The United Nations’ environment arm and the government of Afghanistan have teamed up to reduce the landlocked country’s vulnerability to climate change.
The U.N. Environment Program will implement a $6 million climate initiative the Afghan government launched Thursday (Oct. 11). The initiative is the first of its kind in the largely agriculture-dependent country, according to UNEP. Afghanistan, whose major source of livelihood is agriculture, was among the countries most vulnerable to climate change, according to the Global Adaptation Institute’s ranking in 2011.
Improved water management will be among the projects under the initiative. Activities will include tree planting and gathering of wild seeds to be planted in overgrazed mountainsides, according to a press release. Other projects are community-based watershed management; improved terracing, agroforestry and agrosilvo pastoral systems; climate-related research and early warning systems; improved food security; and rangeland management.

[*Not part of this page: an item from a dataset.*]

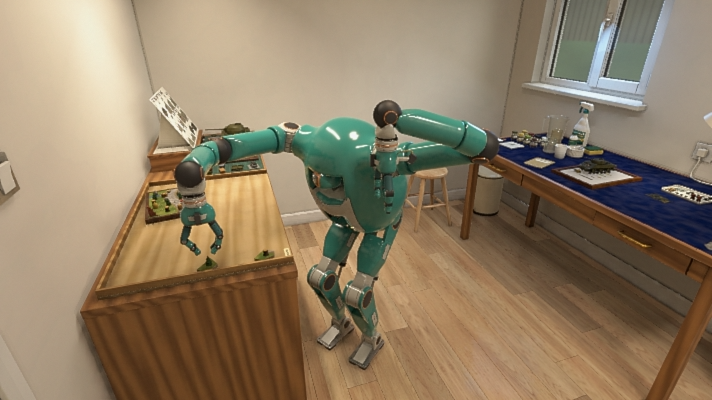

The initiative will be carried out in the provinces of Badakhshan and Balkh, and several areas in the country’s central highlands region, including Koh-e Baba, Bamyan and Daikundi. Funding will mainly come from the Global Environment Facility, an organization that finances environment-related projects.
Through its National Environmental Protection Agency, the government and UNEP will be working with the Biodiversity Program of the Wildlife Conservation Society — funded by the U.S. Agency for International Development — and local Afghan organizations. Other key U.N. partners include the U.N. Food and Agriculture Organization, the U.N. World Food Program and the U.N. Assistance Mission in Afghanistan.